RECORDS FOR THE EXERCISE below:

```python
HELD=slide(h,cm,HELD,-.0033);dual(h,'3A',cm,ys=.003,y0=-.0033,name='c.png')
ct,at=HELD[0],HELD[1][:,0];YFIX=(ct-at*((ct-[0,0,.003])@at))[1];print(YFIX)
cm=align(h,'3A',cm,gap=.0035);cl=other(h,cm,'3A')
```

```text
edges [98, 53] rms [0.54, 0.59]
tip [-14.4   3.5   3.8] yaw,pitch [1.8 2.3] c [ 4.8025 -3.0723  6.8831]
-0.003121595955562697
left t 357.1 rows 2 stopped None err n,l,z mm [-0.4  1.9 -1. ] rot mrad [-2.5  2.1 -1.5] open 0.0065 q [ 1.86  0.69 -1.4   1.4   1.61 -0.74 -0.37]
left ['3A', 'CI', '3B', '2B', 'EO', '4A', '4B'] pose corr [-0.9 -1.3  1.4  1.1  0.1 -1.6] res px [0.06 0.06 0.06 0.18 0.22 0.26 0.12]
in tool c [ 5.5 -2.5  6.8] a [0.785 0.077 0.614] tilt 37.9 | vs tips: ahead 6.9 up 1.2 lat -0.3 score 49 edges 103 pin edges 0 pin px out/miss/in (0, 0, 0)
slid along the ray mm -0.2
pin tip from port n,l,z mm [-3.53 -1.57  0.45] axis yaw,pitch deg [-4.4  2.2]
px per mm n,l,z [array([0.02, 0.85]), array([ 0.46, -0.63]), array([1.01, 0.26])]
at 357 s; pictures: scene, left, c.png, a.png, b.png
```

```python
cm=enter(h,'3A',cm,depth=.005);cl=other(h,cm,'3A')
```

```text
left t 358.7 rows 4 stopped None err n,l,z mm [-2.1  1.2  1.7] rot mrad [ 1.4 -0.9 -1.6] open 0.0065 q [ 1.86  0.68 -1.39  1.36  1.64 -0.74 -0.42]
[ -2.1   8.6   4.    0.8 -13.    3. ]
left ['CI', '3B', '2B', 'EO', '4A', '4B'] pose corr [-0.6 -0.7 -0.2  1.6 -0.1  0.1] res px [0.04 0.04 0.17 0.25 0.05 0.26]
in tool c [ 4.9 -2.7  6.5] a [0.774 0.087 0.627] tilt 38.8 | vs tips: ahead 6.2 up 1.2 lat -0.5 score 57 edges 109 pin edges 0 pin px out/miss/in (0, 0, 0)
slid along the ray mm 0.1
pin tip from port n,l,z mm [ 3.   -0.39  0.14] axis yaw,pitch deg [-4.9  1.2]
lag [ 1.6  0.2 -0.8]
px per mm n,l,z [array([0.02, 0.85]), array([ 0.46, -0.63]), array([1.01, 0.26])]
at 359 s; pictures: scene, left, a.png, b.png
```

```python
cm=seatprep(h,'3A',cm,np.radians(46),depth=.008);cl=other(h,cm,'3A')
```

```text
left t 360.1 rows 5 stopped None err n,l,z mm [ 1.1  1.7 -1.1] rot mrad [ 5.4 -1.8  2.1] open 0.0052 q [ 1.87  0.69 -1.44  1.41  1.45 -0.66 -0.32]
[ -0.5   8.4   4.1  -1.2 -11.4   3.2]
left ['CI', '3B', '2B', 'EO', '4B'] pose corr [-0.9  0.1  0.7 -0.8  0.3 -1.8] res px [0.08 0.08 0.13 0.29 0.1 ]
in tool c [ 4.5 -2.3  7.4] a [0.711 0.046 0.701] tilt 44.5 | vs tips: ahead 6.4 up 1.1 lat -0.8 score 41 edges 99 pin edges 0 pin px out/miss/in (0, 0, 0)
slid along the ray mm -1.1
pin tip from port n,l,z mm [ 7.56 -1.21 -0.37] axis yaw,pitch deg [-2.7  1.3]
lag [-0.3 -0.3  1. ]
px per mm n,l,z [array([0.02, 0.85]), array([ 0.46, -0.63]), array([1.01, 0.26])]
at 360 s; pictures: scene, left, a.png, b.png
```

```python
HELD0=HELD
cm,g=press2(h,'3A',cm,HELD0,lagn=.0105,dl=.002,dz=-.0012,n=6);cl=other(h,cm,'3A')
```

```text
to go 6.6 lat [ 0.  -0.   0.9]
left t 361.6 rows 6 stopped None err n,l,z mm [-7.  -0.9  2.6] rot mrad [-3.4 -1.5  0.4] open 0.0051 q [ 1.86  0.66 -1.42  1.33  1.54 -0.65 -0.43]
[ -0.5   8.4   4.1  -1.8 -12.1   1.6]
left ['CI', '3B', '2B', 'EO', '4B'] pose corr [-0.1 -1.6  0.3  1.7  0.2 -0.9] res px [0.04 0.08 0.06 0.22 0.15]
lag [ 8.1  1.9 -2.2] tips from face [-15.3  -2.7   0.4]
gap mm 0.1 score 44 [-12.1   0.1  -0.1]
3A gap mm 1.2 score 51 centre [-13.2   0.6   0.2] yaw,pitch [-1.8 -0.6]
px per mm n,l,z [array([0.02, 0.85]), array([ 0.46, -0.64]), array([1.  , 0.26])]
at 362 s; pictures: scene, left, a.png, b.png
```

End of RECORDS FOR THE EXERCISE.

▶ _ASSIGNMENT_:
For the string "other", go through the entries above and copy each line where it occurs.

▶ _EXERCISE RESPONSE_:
cm=align(h,'3A',cm,gap=.0035);cl=other(h,cm,'3A')
cm=enter(h,'3A',cm,depth=.005);cl=other(h,cm,'3A')
cm=seatprep(h,'3A',cm,np.radians(46),depth=.008);cl=other(h,cm,'3A')
cm,g=press2(h,'3A',cm,HELD0,lagn=.0105,dl=.002,dz=-.0012,n=6);cl=other(h,cm,'3A')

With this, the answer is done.